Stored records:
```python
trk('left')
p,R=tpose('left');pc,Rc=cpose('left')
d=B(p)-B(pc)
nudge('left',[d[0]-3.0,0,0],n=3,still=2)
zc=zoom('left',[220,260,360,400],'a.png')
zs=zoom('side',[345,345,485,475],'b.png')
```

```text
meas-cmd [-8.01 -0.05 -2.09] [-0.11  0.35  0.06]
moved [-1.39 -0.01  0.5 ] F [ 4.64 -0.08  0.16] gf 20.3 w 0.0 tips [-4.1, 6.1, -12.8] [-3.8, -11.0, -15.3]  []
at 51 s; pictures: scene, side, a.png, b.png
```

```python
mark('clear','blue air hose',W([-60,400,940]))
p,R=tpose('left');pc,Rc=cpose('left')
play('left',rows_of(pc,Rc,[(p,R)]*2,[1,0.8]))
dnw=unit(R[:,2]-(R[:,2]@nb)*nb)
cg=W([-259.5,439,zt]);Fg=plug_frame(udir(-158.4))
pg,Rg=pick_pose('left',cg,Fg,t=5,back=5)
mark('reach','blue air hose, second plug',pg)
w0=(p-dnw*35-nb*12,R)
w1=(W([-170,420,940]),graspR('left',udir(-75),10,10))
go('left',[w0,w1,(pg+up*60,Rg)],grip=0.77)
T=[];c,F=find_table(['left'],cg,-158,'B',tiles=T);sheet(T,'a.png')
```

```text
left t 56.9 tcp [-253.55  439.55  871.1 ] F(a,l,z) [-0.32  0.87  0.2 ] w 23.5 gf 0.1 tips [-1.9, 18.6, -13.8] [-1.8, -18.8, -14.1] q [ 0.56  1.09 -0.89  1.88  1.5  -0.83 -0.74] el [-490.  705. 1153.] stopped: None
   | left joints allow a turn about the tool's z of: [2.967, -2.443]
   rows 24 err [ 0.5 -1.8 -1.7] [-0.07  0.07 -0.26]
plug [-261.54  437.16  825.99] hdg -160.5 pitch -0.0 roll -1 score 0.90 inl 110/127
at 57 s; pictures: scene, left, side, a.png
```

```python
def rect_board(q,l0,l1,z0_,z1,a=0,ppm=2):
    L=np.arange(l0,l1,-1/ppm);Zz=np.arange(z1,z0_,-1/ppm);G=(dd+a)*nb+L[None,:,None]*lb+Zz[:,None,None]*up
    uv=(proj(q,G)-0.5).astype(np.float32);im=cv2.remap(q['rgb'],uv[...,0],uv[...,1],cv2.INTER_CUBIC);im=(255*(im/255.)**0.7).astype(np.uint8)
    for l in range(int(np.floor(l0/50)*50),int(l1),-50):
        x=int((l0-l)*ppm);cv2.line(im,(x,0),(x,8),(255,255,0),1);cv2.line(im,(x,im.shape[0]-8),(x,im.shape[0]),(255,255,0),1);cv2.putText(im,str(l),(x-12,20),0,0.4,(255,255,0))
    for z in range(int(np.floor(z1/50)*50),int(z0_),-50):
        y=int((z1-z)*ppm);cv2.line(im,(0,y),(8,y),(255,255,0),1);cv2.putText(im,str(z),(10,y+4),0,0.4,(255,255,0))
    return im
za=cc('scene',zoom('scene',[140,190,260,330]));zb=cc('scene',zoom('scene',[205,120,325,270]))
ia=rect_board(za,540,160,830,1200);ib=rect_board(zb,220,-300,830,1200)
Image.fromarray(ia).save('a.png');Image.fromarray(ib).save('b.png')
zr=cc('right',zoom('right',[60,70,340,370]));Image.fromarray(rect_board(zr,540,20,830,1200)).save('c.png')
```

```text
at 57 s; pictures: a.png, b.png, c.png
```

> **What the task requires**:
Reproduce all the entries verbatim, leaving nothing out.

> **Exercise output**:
```python
trk('left')
p,R=tpose('left');pc,Rc=cpose('left')
d=B(p)-B(pc)
nudge('left',[d[0]-3.0,0,0],n=3,still=2)
zc=zoom('left',[220,260,360,400],'a.png')
zs=zoom('side',[345,345,485,475],'b.png')
```

```text
meas-cmd [-8.01 -0.05 -2.09] [-0.11  0.35  0.06]
moved [-1.39 -0.01  0.5 ] F [ 4.64 -0.08  0.16] gf 20.3 w 0.0 tips [-4.1, 6.1, -12.8] [-3.8, -11.0, -15.3]  []
at 51 s; pictures: scene, side, a.png, b.png
```

```python
mark('clear','blue air hose',W([-60,400,940]))
p,R=tpose('left');pc,Rc=cpose('left')
play('left',rows_of(pc,Rc,[(p,R)]*2,[1,0.8]))
dnw=unit(R[:,2]-(R[:,2]@nb)*nb)
cg=W([-259.5,439,zt]);Fg=plug_frame(udir(-158.4))
pg,Rg=pick_pose('left',cg,Fg,t=5,back=5)
mark('reach','blue air hose, second plug',pg)
w0=(p-dnw*35-nb*12,R)
w1=(W([-170,420,940]),graspR('left',udir(-75),10,10))
go('left',[w0,w1,(pg+up*60,Rg)],grip=0.77)
T=[];c,F=find_table(['left'],cg,-158,'B',tiles=T);sheet(T,'a.png')
```

```text
left t 56.9 tcp [-253.55  439.55  871.1 ] F(a,l,z) [-0.32  0.87  0.2 ] w 23.5 gf 0.1 tips [-1.9, 18.6, -13.8] [-1.8, -18.8, -14.1] q [ 0.56  1.09 -0.89  1.88  1.5  -0.83 -0.74] el [-490.  705. 1153.] stopped: None
   | left joints allow a turn about the tool's z of: [2.967, -2.443]
   rows 24 err [ 0.5 -1.8 -1.7] [-0.07  0.07 -0.26]
plug [-261.54  437.16  825.99] hdg -160.5 pitch -0.0 roll -1 score 0.90 inl 110/127
at 57 s; pictures: scene, left, side, a.png
```

```python
def rect_board(q,l0,l1,z0_,z1,a=0,ppm=2):
    L=np.arange(l0,l1,-1/ppm);Zz=np.arange(z1,z0_,-1/ppm);G=(dd+a)*nb+L[None,:,None]*lb+Zz[:,None,None]*up
    uv=(proj(q,G)-0.5).astype(np.float32);im=cv2.remap(q['rgb'],uv[...,0],uv[...,1],cv2.INTER_CUBIC);im=(255*(im/255.)**0.7).astype(np.uint8)
    for l in range(int(np.floor(l0/50)*50),int(l1),-50):
        x=int((l0-l)*ppm);cv2.line(im,(x,0),(x,8),(255,255,0),1);cv2.line(im,(x,im.shape[0]-8),(x,im.shape[0]),(255,255,0),1);cv2.putText(im,str(l),(x-12,20),0,0.4,(255,255,0))
    for z in range(int(np.floor(z1/50)*50),int(z0_),-50):
        y=int((z1-z)*ppm);cv2.line(im,(0,y),(8,y),(255,255,0),1);cv2.putText(im,str(z),(10,y+4),0,0.4,(255,255,0))
    return im
za=cc('scene',zoom('scene',[140,190,260,330]));zb=cc('scene',zoom('scene',[205,120,325,270]))
ia=rect_board(za,540,160,830,1200);ib=rect_board(zb,220,-300,830,1200)
Image.fromarray(ia).save('a.png');Image.fromarray(ib).save('b.png')
zr=cc('right',zoom('right',[60,70,340,370]));Image.fromarray(rect_board(zr,540,20,830,1200)).save('c.png')
```

```text
at 57 s; pictures: a.png, b.png, c.png
```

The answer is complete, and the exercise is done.